Why?

Why is something that I will never know until I meet him on the other side.  I just have to learn to live with the questions.   He did leave me a long five or six page letter and I’m very grateful that I got that as I have met other widows who didn’t get a note but it didn’t really answer many questions.   A lot of details were on his bank password and how much the boat was worth and his managers contact info etc.   My memory is a little foggy but I do know that I didn’t get the note for several days after his death which still bothers me.
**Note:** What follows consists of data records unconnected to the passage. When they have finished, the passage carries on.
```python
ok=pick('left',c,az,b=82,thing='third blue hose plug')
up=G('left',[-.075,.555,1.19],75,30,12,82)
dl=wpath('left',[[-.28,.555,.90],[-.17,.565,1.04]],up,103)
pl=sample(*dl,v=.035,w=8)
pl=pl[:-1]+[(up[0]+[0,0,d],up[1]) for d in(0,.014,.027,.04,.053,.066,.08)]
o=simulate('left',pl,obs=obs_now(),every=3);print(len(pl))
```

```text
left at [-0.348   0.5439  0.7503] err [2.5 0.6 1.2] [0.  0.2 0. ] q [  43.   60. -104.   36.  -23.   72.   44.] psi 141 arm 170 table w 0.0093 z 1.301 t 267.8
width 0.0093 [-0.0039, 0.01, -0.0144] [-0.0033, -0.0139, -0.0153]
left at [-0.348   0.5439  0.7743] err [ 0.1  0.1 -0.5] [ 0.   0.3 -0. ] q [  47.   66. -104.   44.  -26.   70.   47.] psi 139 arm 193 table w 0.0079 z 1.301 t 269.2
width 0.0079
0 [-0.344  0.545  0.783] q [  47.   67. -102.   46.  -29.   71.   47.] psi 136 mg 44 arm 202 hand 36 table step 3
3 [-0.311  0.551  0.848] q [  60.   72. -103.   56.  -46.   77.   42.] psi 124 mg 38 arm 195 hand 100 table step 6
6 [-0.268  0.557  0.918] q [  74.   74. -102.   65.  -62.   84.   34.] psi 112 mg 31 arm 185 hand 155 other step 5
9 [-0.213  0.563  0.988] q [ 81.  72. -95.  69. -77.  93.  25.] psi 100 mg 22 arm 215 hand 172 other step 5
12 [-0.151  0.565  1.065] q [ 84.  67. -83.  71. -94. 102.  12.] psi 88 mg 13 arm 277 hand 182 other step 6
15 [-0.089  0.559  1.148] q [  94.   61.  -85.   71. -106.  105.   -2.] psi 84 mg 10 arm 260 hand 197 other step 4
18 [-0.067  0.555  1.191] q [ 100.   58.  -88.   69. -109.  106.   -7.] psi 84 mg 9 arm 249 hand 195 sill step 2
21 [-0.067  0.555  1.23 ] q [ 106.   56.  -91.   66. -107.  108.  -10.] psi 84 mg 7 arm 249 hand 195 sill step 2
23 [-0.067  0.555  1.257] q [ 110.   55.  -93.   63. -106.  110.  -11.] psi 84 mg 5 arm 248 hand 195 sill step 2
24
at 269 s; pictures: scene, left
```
We were in complete shock and getting that right away would have helped just a little I think.   Not sure why the police held onto that.   They also held onto his  phone for several days and I was told they wanted to go through it to make sure there was nothing that would be disturbing to the family but I also wish they hadn’t done that.   I don’t know what, if anything, they may have erased from it.    His note started off “I have battled depression for a long time” and that floored me.  Absolutely floored me.    I had no idea.      He did say how much he loved the kids and to “tell them everyday that I love them but that I was just very, very sick”.   What I did know, or thought I knew,  is that he was very stressed out and it was affecting every aspect of his life.  Our life.  We talked about it so he had opportunity to tell me he was depressed but he didn’t.   Looking back now I can see the classic symptoms of depression but even if I knew then what I know now I’m not sure I would catch it.     I live with the guilt of not being able to help him, to stop him, and I’m not sure that will ever go away.   My boyfriend (more to come on him later), my family, my therapist and everyone tells me it’s not my fault for not knowing and I know that but deep down you run through those last weeks and months of conversations and texts and wonder if I could have saved him.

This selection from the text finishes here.